La presentación por parte del Gobierno de la propiedad privada como el principal valor a defender busca confusión y fragmenta la comunidad para obtener poder. Es parte de una operación permanente. El objetivo es ocultar la gravedad de las tendencias que modifican la estructura social argentina en el sentido de desmantelar la complejidad del tejido productivo existente favoreciendo su primarización.
En el comunicado del gobierno con motivo de la elección de Robert Prevost como nuevo Papa León XIV, tal como registró Martín Granovsky en el número anterior de esta publicación, hay un párrafo curioso que conviene no dejar pasar como retórica banal y ponerle la lupa para exhumar lo que esconde.
Dice, entre otras consideraciones esperanzadas sobre lo que será el papado del nuevo jefe de la Iglesia Católica, que “hoy más que nunca anhelamos que la voz del Papa resuene con fuerza en la defensa de los pilares que han sostenido la civilización: la vida, como don principal; la libertad, como don sagrado del Creador; y la propiedad privada, como fundamento de la responsabilidad personal y del desarrollo de los pueblos”, la negrita es nuestra.
Es un anhelo, pero que expresa una convicción que no se toca sino en forzada apariencia con la tradición filosófica de la Doctrina Social de la Iglesia. Dejando de lado cierta incongruencia entre “don principal” y “don sagrado del Creador”, referida a la vida y la libertad respectivamente, puesto que parece que hay dones que preceden aquellos que concede Dios, lo cual puede deberse a una redacción apresurada para llegar a lo que interesa, es decir, poner a la propiedad privada junto con la vida y la libertad en un mismo orden de importancia como pilar de la civilización.
Pues bien, eso es cosecha propia de los redactores y tiene que ver con una difundida mistificación. La propiedad privada se corresponde con el orden jurídico que se afianzó con la modernidad, no sin conflictos y diversas formas de aplicarla, y se ha machacado hasta el infinito como una “verdad fundacional” que no está sujeta a discusión, puesto que es sagrada. Requiere, en tren de afianzarse, de tal fundamento religioso para sostenerse y convertirse en indiscutible.
A la luz del análisis racional y de la propia historia es un concepto ciertamente vigente y al mismo tiempo sometido a amplias y muy diversas limitaciones y reglamentaciones.
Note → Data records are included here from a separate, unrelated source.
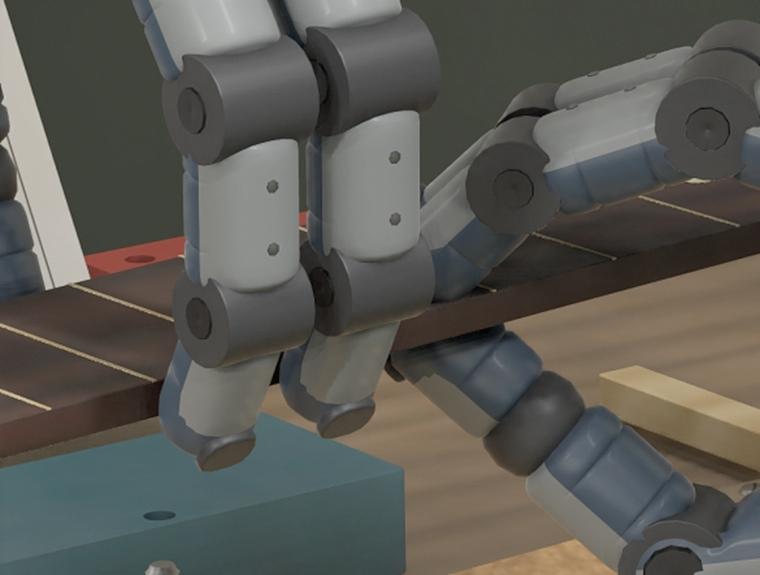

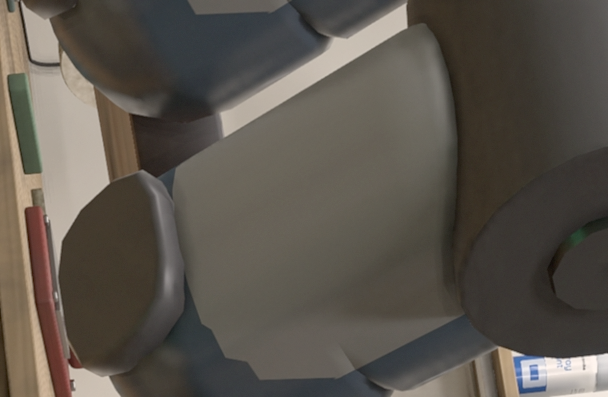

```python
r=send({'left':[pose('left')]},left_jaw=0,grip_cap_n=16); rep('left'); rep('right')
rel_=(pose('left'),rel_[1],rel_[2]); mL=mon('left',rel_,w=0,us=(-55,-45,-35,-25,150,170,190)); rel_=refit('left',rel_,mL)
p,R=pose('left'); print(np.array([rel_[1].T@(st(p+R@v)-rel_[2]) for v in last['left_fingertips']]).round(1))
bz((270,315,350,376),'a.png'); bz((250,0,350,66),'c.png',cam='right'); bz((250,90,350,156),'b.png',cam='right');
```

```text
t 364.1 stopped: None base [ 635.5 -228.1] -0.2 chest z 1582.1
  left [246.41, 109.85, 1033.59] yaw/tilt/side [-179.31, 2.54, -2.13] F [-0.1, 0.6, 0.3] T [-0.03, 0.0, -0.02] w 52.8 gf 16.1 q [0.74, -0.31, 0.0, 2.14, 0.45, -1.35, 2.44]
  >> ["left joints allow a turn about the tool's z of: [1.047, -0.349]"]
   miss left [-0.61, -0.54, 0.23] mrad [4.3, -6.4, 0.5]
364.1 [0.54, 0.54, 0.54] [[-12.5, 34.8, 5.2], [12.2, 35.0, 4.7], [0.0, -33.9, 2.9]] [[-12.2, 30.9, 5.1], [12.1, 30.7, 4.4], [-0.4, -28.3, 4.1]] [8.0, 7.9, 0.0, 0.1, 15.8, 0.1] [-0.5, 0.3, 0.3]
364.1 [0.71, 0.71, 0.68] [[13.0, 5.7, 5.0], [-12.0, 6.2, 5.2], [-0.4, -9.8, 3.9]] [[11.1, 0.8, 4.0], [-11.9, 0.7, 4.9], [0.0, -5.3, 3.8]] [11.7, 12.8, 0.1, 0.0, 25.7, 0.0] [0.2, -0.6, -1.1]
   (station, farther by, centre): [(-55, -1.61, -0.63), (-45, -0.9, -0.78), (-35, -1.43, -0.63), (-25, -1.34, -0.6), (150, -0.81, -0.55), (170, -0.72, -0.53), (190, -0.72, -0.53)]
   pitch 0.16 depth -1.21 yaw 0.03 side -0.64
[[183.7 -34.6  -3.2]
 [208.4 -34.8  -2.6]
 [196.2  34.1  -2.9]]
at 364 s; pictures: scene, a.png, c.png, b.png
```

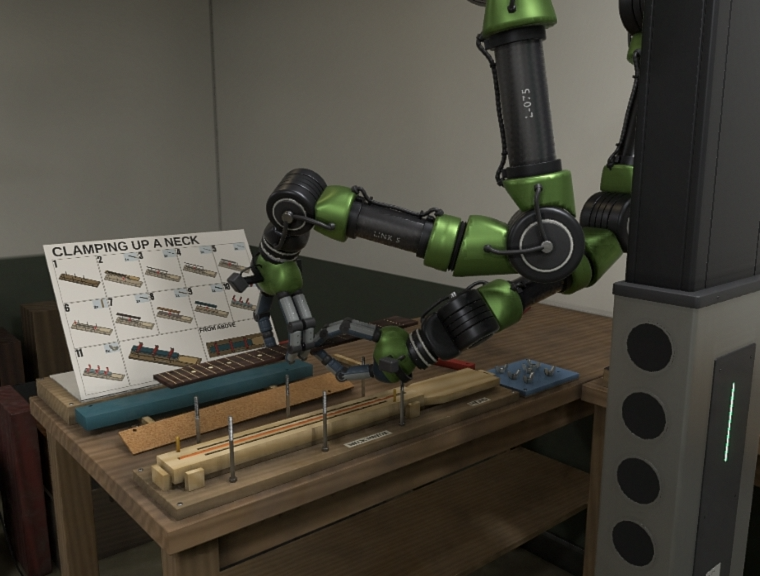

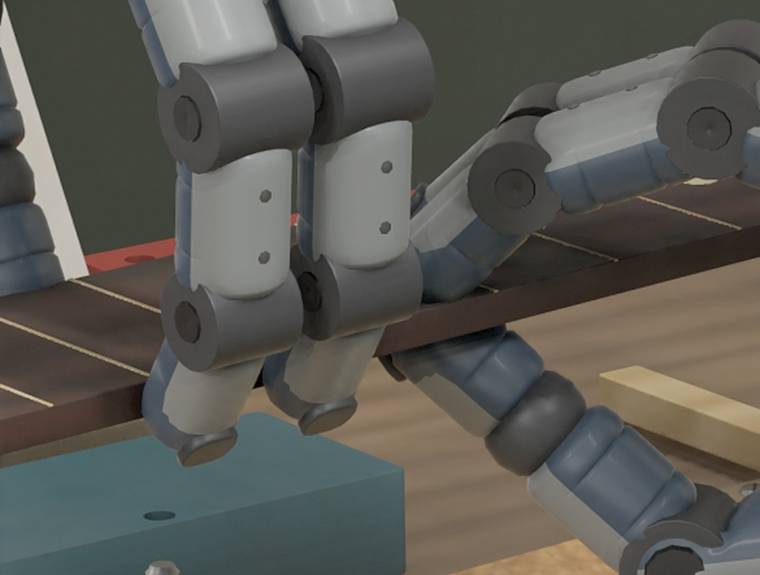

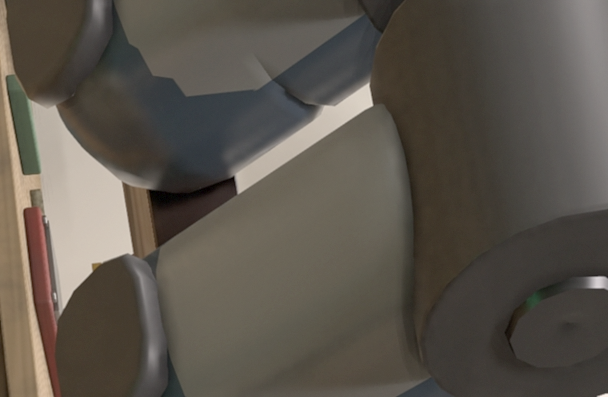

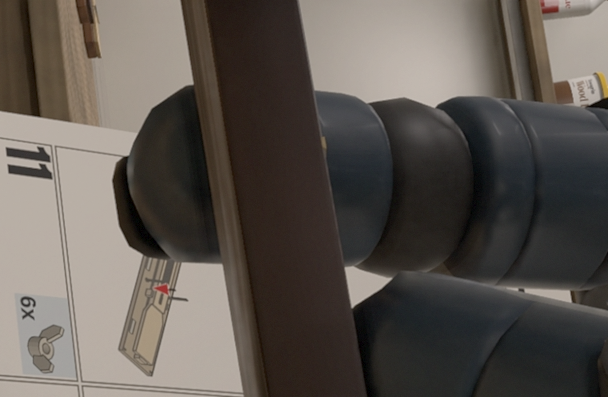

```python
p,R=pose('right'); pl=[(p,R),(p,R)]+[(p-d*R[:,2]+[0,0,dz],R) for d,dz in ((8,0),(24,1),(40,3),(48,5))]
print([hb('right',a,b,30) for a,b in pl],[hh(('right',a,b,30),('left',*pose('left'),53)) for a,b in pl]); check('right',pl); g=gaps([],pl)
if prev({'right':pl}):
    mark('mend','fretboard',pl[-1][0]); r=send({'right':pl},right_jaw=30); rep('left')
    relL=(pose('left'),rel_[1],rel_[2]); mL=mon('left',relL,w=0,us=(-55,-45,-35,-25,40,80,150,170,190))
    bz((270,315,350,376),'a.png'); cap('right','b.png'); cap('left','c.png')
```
La primera de ellas es que no puede ser considerado un derecho absoluto, sino que está sometido a las leyes que rigen la organización social.
Y allí es donde nos encontramos con un abanico amplio de formas en que se la reconoce, en muchos casos coincidiendo con la antigüedad de las estipulaciones legales de cada país, como concesiones temporales, arrendamientos o muy diversas formas de asignación o posesión, que pueden ser larguísimas (99 años para una propiedad rural, por ejemplo).
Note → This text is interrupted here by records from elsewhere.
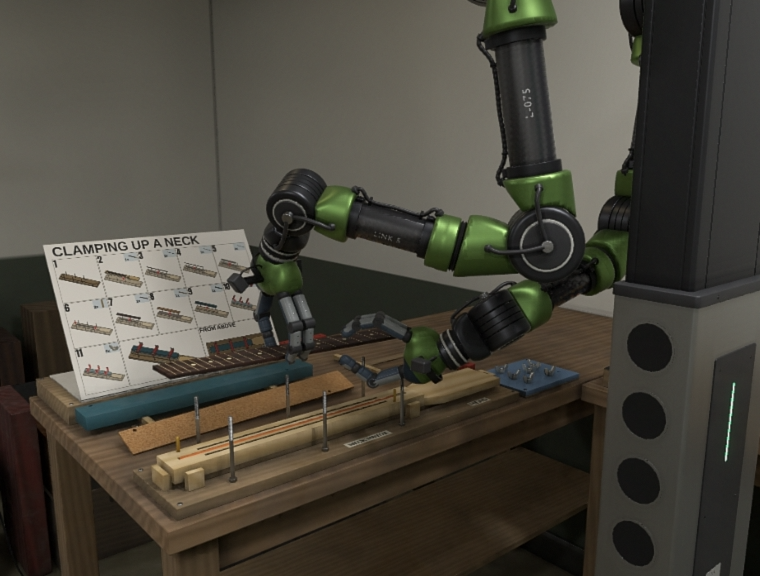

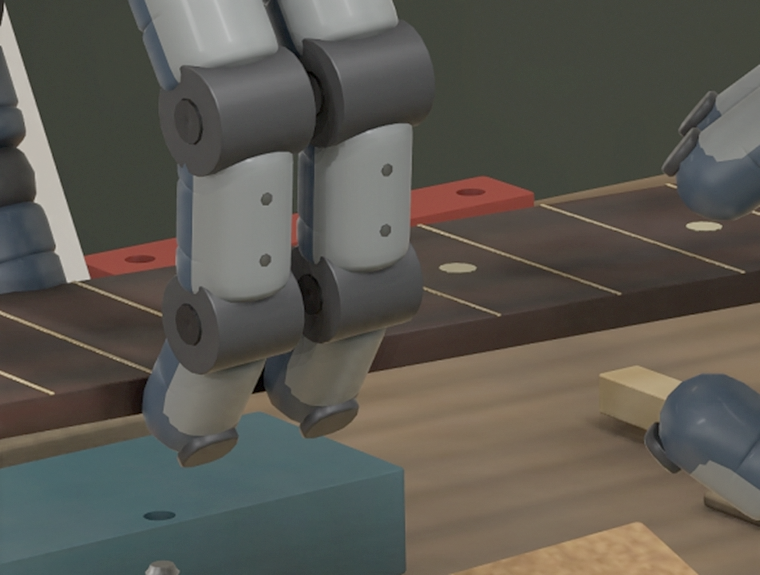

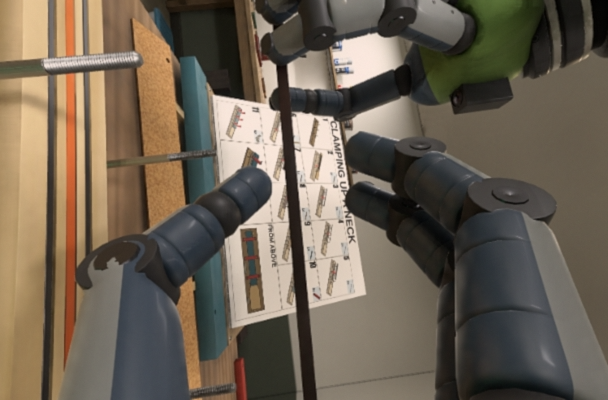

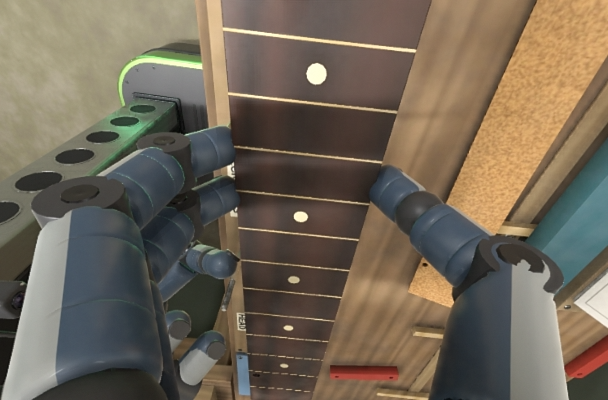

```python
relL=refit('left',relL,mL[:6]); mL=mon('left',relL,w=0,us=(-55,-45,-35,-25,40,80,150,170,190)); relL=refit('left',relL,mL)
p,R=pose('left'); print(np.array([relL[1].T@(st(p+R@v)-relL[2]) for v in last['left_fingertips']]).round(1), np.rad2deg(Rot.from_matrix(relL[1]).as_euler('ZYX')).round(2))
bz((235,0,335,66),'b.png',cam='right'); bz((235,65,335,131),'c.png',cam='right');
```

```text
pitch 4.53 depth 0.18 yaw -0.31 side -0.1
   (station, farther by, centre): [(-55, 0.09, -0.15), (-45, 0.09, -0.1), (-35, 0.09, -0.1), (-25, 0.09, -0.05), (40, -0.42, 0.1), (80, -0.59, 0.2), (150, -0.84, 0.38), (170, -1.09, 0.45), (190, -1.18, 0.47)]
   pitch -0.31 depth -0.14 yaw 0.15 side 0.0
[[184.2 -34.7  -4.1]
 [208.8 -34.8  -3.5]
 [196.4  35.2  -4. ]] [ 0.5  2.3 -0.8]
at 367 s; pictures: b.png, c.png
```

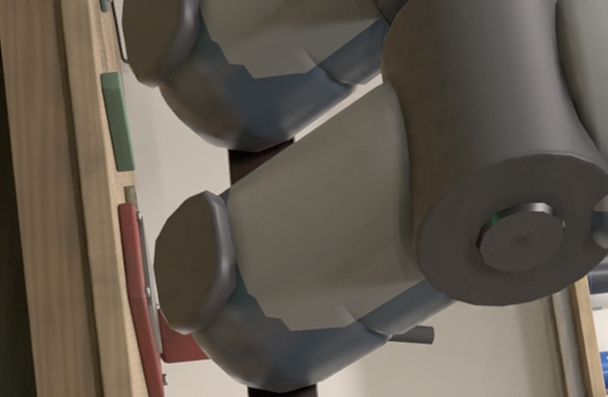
Para tener una mirada amplia de la complejidad del tema se recomienda al lector leer el artículo pertinente a tenencia de la tierra en la Wikipedia, con una visión más amplia que la dedicada a la propiedad privada, más colonizada por la lucha actual por apropiarse del concepto, además de los bienes físicos, por supuesto, pero asimismo interesante en el aspecto histórico: https://es.wikipedia.org/wiki/Propiedad_privada
La condición de “derecho inviolable y sagrado”, señala esta entrada, está ya en la Declaración de los Derechos del Hombre y del Ciudadano de 1789, como legado de la revolución burguesa contra las formas anteriores de posesión, en particular las feudales (que a su vez nunca llegaron a tales extremos, teniendo en cuenta que siempre dependían de una concesión del rey, propietario en última instancia). Por eso la insistencia de que el rey era el representante de Dios, creador de todo.
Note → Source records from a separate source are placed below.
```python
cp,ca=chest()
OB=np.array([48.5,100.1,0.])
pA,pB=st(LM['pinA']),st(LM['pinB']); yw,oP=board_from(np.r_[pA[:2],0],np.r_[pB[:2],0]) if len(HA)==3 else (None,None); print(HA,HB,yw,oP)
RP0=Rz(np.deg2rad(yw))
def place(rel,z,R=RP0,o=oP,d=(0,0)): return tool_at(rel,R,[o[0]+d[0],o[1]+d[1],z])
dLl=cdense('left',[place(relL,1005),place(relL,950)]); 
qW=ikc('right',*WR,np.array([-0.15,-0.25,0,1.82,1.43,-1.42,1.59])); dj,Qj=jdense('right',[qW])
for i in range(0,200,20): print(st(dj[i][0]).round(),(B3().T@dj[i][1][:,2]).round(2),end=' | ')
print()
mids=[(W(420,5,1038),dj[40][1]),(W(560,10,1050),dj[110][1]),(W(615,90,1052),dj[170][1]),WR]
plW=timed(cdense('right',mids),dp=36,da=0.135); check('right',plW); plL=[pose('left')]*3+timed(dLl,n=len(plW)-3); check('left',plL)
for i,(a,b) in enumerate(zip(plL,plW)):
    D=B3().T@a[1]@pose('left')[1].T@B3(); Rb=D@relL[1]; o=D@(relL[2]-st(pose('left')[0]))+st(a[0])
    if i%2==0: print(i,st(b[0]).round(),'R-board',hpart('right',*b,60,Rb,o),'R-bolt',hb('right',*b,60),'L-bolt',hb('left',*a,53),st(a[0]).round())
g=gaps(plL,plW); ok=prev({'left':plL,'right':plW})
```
Apuntemos de paso que la propiedad comunal, es decir de pertenencia a un grupo social geográfica y demográficamente determinado, nunca resultó tan conflictiva, puesto que en definitiva servía a una comunidad específica y se aplicaba generalmente a derechos de pastura para sociedades rurales pre industriales, aunque sobrevivieran de algún modo en el tiempo y en diversos países hasta hoy. Las “veranadas” sobre tierras fiscales en zonas montañosas de la Argentina, por ejemplo.
La propiedad cooperativa, que se asimila sin fundamento de hecho a la privada, es otro ejemplo de “derecho” sobre la tierra, aunque en nuestro país convive con la pequeña propiedad y se caracteriza por la entrega de los productos a la cooperativa para su comercialización, a cambio de una comisión por el encargo.
Lo más interesante de esta discusión en cierta forma inacabable es el aporte doctrinal de la Iglesia Católica que no se limita a señalar que la propiedad privada está sujeta a las leyes que reglamentan su disponibilidad sino que indica que siempre debe estar al servicio del bien común.
O sea, se reconoce como un “derecho” al que inmediatamente se somete a una condición que obliga al propietario a cumplir con determinadas condiciones, entre las que podríamos encontrar la obligación de garantizar tanto la preservación del recurso como su mayor productividad. Eso, sin dejar de tener en cuenta las condiciones de vida de quienes trabajan efectivamente sobre la tierra, lo cual por un lado los vincula a la explotación y por otro hace lugar a diversas formas de asociación entre el capital el trabajo.
Nos recuerda a la interpretación de Kojève sobre la dialéctica entre el amo y el esclavo formulada por Hegel quienes se reconocen mutuamente a través del trabajo y la lucha por el reparto de lo producido. Lo cual nos pone muy, pero muy, lejos de los “pools” de siembra donde lo que importa es la ganancia financiera y dado su carácter transitorio relativizan hasta la propiedad donde se realizan las inversiones, basándose en arrendamientos a conveniencia. Es la financiarización en estado puro, aunque se haga sobre suelo agrícola, históricamente considerado el non plus ultra de la propiedad privada.
La Iglesia, como dijimos, a través de su Doctrina Social (esto es, conocimiento y recomendaciones para organizar de modo justo la existencia comunitaria), establece la función social de la propiedad, referida ante todo a los bienes que sirven para generar, mediante el trabajo, otros bienes que satisfacen necesidades sociales o se constituyen en insumos para procesamientos industriales.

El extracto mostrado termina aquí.